While there are numerous items that impact cash, it is important to highlight that this $3.6BN cash burn came in spite of a $531MM cash infusion from selling down accounts receivable from $1.2BN to $683MM.
3. Regulators are cracking down. The State of California has recently sued UBER, accusing them of classifying their drivers improperly as independent contractors instead of employees, evading workplace protections and withholding worker benefits. This lawsuit has the capacity to severely impair UBER’s business model. The concept is that UBER pays below minimum wage and no benefits, forcing taxpayers to subsidize its workers.The City of New York recently enacted a new anti-predatory pricing law that limits delivery pricing. Numerous other municipalities are considering similar lawsuits and regulations on both fronts.
Valuation
UBER’s 1.7 billion shares currently trade around $32 for a market capitalization of $56.5BN. Net debt is actually a net cash position of $1.9BN, including the April 1 payment of $891MM to Careem, and the $463MM incremental convertible note also payable to Careem. Enterprise value is $54.6BN.

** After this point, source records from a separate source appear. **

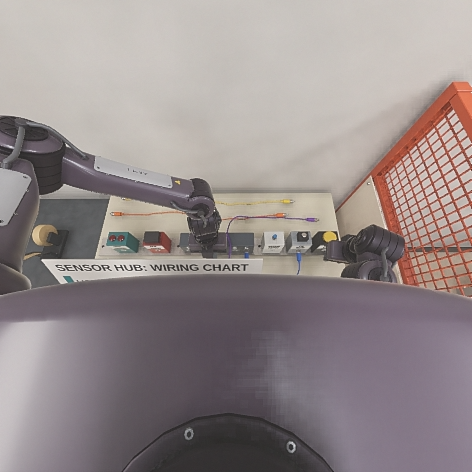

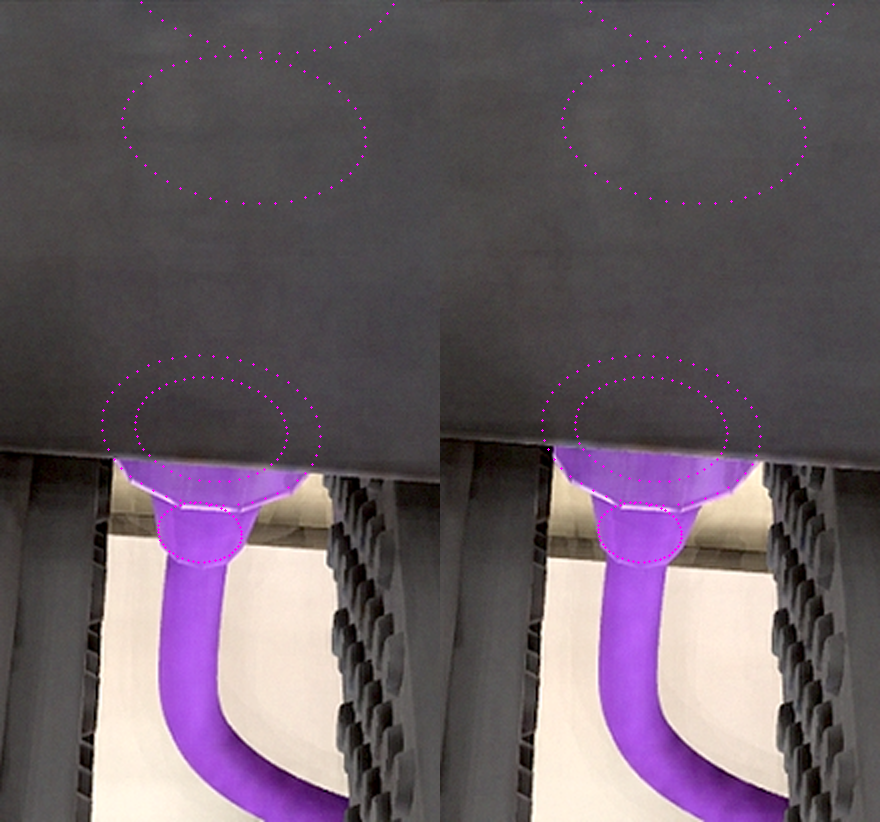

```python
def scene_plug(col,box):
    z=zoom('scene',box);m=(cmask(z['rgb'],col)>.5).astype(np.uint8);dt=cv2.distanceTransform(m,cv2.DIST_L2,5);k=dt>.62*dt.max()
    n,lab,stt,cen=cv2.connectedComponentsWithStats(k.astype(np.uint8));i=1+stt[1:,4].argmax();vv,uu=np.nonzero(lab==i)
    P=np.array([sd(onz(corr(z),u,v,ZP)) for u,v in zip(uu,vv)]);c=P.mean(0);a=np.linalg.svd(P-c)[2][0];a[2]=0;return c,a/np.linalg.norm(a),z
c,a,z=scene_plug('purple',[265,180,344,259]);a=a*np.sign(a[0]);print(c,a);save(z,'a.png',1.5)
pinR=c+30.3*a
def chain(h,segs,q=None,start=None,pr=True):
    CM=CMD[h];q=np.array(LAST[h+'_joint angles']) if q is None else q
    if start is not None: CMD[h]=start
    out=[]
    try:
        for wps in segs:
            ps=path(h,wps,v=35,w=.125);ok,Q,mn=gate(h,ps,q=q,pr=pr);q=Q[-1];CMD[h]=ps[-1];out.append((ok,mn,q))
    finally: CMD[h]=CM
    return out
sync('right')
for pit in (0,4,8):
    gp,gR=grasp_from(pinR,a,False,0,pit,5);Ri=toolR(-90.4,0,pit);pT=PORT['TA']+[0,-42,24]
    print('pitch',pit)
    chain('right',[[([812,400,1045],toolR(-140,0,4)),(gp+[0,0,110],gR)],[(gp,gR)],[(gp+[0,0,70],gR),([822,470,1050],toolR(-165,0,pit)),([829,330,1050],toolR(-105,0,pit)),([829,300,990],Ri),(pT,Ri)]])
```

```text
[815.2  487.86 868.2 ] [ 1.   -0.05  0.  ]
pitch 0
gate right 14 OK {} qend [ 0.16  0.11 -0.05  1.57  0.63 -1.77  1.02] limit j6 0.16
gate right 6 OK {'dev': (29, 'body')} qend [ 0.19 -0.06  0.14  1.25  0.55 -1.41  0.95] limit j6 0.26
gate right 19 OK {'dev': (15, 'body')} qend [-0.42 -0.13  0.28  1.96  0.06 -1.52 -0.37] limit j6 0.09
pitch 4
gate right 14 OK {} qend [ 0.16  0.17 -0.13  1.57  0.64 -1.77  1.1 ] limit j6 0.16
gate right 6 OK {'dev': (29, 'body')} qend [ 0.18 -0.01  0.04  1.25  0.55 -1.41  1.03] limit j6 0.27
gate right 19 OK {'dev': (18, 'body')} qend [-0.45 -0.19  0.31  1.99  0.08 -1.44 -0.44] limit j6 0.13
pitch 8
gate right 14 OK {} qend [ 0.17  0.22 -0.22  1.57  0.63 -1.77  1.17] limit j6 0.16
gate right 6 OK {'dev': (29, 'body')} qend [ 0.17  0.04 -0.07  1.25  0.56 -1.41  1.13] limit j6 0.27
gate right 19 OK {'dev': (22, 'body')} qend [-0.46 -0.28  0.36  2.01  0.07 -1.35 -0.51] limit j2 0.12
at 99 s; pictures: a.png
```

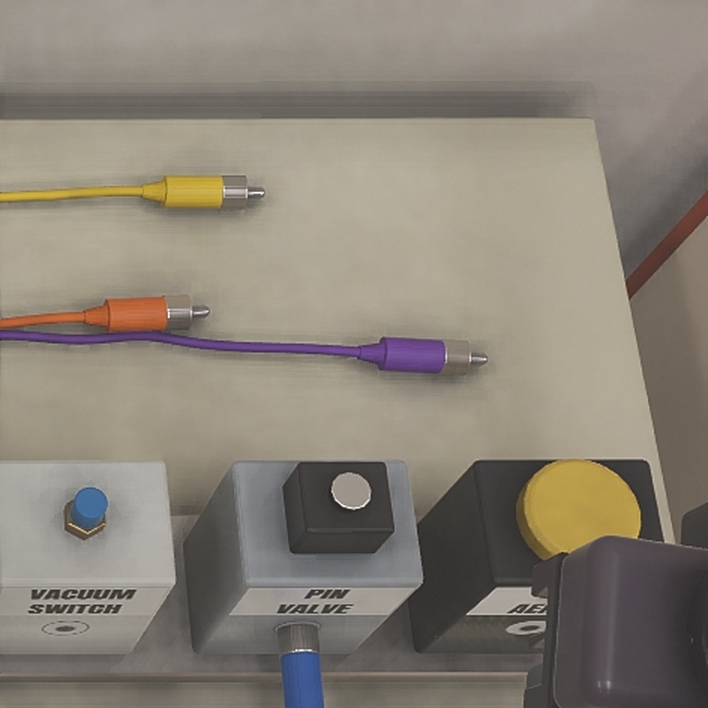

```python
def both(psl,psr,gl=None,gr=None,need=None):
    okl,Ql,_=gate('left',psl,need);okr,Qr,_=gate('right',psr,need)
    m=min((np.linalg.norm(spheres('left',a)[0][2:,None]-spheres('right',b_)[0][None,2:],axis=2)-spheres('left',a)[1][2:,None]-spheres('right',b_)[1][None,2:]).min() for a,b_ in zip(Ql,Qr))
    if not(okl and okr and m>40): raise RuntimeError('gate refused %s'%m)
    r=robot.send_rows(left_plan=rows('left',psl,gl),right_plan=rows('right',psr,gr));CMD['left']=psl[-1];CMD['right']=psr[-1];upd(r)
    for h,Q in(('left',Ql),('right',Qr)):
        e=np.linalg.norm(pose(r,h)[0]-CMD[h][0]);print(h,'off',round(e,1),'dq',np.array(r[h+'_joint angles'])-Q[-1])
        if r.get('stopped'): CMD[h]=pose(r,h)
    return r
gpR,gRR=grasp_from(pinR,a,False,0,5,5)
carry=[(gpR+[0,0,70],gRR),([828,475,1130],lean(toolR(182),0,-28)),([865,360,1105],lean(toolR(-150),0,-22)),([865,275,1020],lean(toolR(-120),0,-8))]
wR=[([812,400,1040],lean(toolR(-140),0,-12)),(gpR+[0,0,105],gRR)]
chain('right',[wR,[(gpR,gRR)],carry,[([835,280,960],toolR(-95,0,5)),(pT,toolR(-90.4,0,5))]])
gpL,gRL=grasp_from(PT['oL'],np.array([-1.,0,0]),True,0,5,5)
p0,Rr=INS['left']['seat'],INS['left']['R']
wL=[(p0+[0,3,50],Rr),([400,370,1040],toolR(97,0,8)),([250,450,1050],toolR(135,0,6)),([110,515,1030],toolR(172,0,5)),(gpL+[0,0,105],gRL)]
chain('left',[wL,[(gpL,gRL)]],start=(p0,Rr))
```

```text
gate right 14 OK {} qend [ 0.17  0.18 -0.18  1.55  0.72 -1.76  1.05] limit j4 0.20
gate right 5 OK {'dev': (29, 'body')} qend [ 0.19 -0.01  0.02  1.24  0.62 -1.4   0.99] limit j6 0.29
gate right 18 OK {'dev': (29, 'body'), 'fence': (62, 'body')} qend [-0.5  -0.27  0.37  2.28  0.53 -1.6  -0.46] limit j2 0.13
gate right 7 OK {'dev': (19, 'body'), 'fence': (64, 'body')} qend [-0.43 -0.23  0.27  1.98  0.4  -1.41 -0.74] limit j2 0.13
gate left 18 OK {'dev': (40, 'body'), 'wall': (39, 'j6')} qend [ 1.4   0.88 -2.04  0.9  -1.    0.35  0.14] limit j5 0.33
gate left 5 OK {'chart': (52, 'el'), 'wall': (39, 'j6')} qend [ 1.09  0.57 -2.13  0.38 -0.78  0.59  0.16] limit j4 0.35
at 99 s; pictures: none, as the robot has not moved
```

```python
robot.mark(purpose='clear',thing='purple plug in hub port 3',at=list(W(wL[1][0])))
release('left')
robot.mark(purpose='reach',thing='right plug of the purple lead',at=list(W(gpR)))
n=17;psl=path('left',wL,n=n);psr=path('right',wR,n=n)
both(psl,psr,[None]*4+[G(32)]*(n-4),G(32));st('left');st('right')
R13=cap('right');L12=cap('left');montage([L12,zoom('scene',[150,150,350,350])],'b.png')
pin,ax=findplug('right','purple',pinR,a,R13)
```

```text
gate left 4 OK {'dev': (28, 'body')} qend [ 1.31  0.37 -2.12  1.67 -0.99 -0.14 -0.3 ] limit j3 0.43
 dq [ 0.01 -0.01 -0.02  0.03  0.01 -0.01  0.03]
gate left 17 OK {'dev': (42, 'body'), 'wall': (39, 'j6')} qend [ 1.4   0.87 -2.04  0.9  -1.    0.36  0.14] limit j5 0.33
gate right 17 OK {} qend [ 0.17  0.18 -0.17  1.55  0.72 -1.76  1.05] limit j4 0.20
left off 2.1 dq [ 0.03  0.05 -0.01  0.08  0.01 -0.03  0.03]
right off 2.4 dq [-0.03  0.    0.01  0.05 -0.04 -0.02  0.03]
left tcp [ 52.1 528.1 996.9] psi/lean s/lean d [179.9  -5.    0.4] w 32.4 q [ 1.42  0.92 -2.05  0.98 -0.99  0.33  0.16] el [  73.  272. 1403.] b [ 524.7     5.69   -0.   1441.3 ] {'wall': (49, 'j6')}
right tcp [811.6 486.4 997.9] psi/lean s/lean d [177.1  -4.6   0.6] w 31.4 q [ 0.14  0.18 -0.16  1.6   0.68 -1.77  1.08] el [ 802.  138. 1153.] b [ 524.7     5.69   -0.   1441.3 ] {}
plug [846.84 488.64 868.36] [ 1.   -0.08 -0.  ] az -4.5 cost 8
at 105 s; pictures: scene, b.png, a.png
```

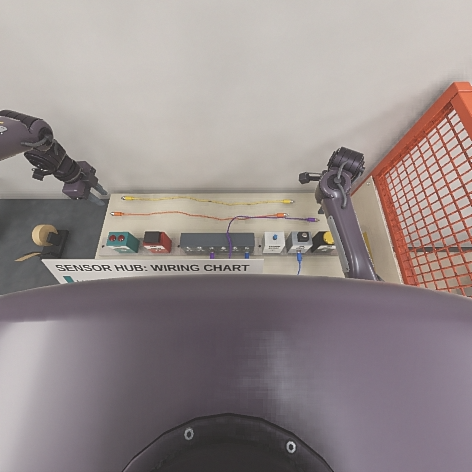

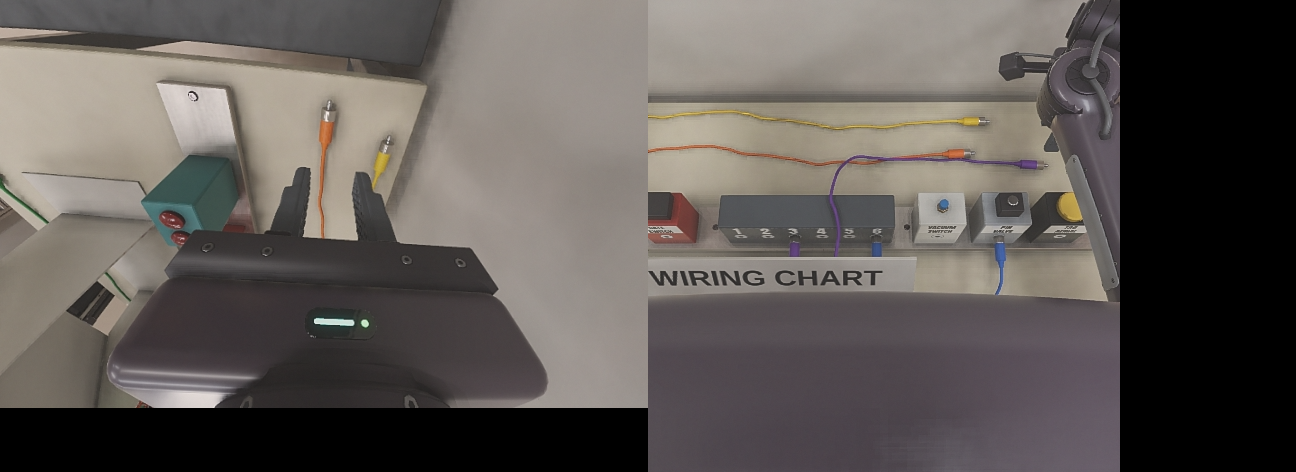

This business just doesn’t make money, and will not make money for the foreseeable future. Net losses are massive; cash burn is massive; drivers barely make a living; and restaurants have been giving away most of their profit margin. None of these are sustainable.
In a best case scenario, UBER continues to grow in the high single digits, achieves a few hundred million of free cash flow, and may be worth about $5 – $10BN, or around $2 – $5 per share on a speculative basis.
In a base case, UBER runs out of cash within 3 or 4 years, is forced to raise capital at distressed prices, and ultimately turns into a zero.
Worst case, the base case happens more quickly as a result of the loss of 50% or more of its revenues from COVID-19.
It is worth noting that AirBnB, a still-private and once promising company, has recently seen its valuation cut in half. It is likely that UBER has enjoyed significant benefit from the trillions of recently unleashed money printing that has found its way into publicly traded equities. AirBnb shows us what values look like with true price discovery, and probably offer a more accurate picture of UBER’s current prospects.
Forward Looking Performance
In the short term, UBER has lost more than 50% of its Rides business. The rides business will take years to recover to its previous money-losing volume from 2019, as millions of previous customers will never return to an employed status, and many who do will work from home for the remainder of their careers. Thus, COVID has caused a permanent impairment of the Rides business. The food delivery business, after enjoying a boost from COVID-19, will witness many of its restaurant partners going out of business, while many customers will realize they can no longer afford to order expensive restaurant meals, as their jobs and/or salaries are not coming back. Thus, the food delivery business will remain unprofitable.
Finally, UBER’s growing junk debt pile will eat away at equity value.
Key Risks to Short Trade
Near term volatility, short squeezes, and the NASDAQ rally may drive UBER higher in the near term. That is why put options are less desirable. Position sizing needs to be such that a doubling of the stock can be endured, and in such a case, a short position should be added to.
UBER is an unlikely acquisition target, and as for further industry consolidation, headline risk does exist for hoped-for accretive (in the form of losing less money) mergers, such as GRUB. However, in the unlikely event this combination passes through anti-trust regulators, the combination of 2 money losing businesses will lead only to a larger money losing business, particularly as municipalities set limits on predatory pricing to help out small restaurant businesses.